Daniel Sena, a Santa Fe native, was named executive director of the Democratic Congressional Campaign Committee in Washington on Thursday, marking the first time that a Hispanic has held the job.
Sena was tapped for the influential post by Rep. Ben Ray Luján, who will serve a second term as chairman of the DCCC in the next Congress. The move puts two New Mexicans in charge of the Democratic strategy to gain U.S. House seats in the 2018 mid-term elections.
Sena, 41, managed Sen. Tom Udall’s successful 2014 Senate campaign and was serving as the DCCC’s deputy executive director, with a focus on data and analytics, before Thursday’s announcement. Under Sena’s leadership, the DCCC’s data and analytics team doubled in size from a dozen to 24, making it the second-largest department at the political organization. Luján described his new top lieutenant as “aggressive, hardworking and inclusive” in a statement released by the DCCC on Thursday.

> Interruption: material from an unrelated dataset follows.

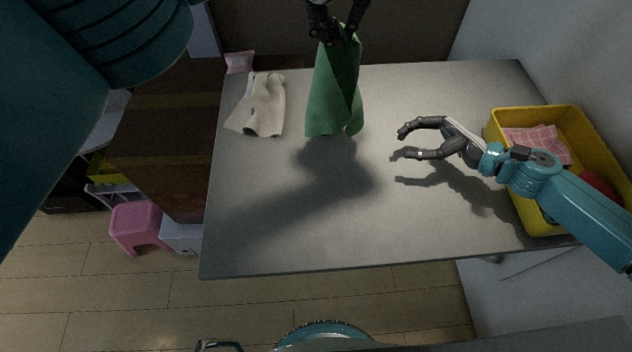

“Dan has a proven record in the toughest of House and statewide races, from West Virginia and Missouri to Nevada and New Mexico,” Luján said. “He has modernized our data and voter contact programs, thanks to his unique ability to do a deep dive into district data and demographics, while also being able to translate that into action.
“I know he will excel in protecting incumbents, working with members and candidates, and going on offense to hold House Republicans accountable in 2018.”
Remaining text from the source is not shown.